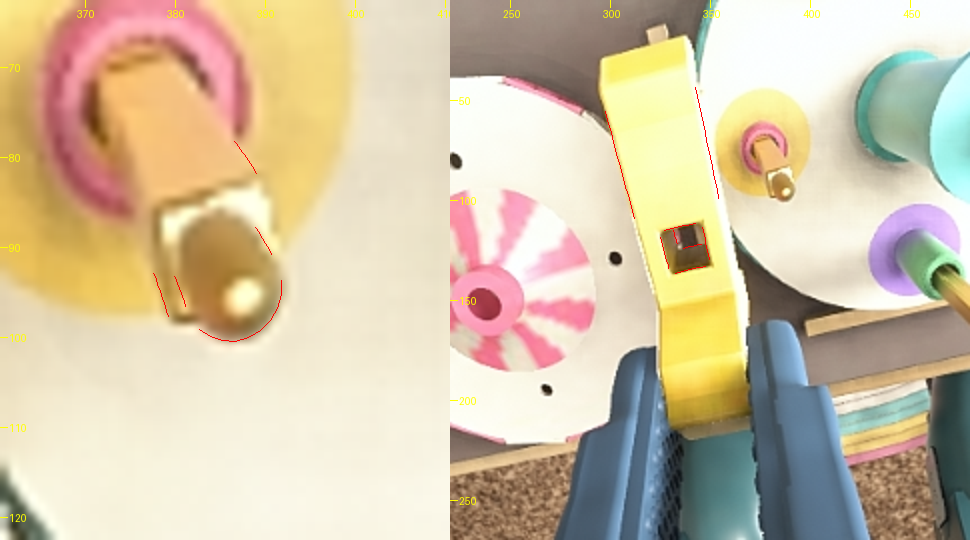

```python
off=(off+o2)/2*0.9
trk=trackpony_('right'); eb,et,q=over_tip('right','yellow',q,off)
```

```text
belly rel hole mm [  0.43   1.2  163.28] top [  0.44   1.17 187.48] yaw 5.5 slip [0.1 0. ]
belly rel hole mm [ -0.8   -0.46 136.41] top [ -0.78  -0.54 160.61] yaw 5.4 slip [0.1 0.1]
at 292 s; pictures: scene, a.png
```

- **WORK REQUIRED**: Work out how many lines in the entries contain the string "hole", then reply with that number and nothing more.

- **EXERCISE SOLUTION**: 2